The revised lede was reverted three times by user:130.216.201.45 — Philogos (talk) 22:47, 21 June 2011 (UTC)
- Philogos is out of control and gone rogue ... Stho002 (talk) 07:01, 22 June 2011 (UTC)
- As Stho002's lack of WP:CIVILity and failure to WP:AGF are being repeated across multiple forums, I've copied the following from the “More eyes needed at Four-dimensionalism” thread at WikiProject Philosophy:
|
@BoK: please revise Philogo's version of the lead (if you wish), or make it clear that you are supporting Stho002's edits as modified (with a justification per request, if you please).

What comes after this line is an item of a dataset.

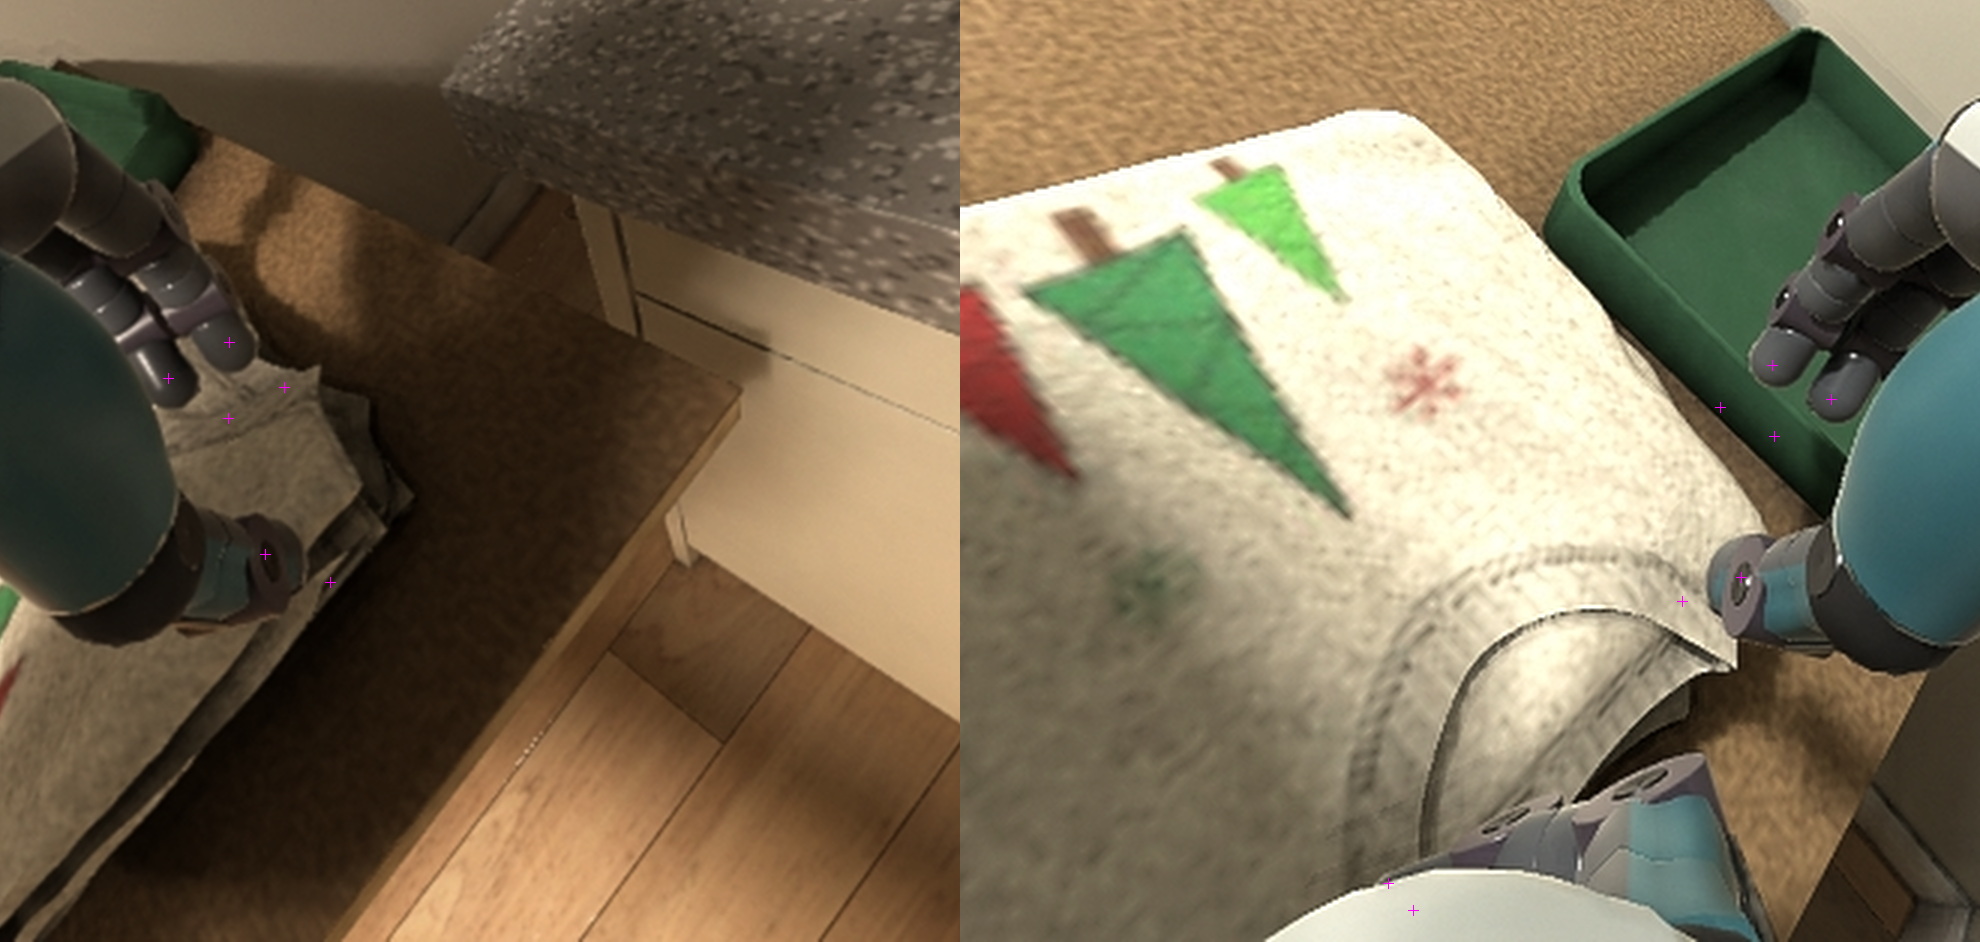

@All, it is not acceptable to change the inline reference format this article had been using.—Machine Elf 1735 19:12, 22 June 2011 (UTC)
- About the reference format I wasn't aware the 'inline' format was standard, sorry about that. To your other point, I was just trying to make the best of a bad situation; going forward, I will revise the lede as it is currently, if at all. Thanks. BrideOfKripkenstein (talk) 20:03, 22 June 2011 (UTC)
- I figured, no worries... just a general FYI when trying to edit Stho002's additions that inline references are preferred over a general bibliography, and we shouldn't change the preexisting style used in the article (i.e., Harvard, MLA, {citation} template, etc...) I haven't had time to review it yet, but if the latest material from Stho002 is appropriate, the small caps {aut} template and manual formatting should be fixed. I gave Stho002 examples and links for how to work with WP:CITEs but formatting is not a big deal; he's totally welcome to contribute badly formatted references so long as they WP:V (including page numbers when appropriate).—Machine Elf 1735 21:31, 22 June 2011 (UTC)
Stho002 (talk) has just reverted the lede again (and, for good measure removed the 'expert needed' flag). — Philogos (talk) 01:24, 23 June 2011 (UTC)
- He did explain that he considers himself an expert on the subject... LOL
- LOL all you like, but I didn't say that I consider myself to be an "expert" ... I just said that it isn't specified what an "expert" is, so why don't I count as one? It was a question ... Stho002 (talk) 05:54, 23 June 2011 (UTC)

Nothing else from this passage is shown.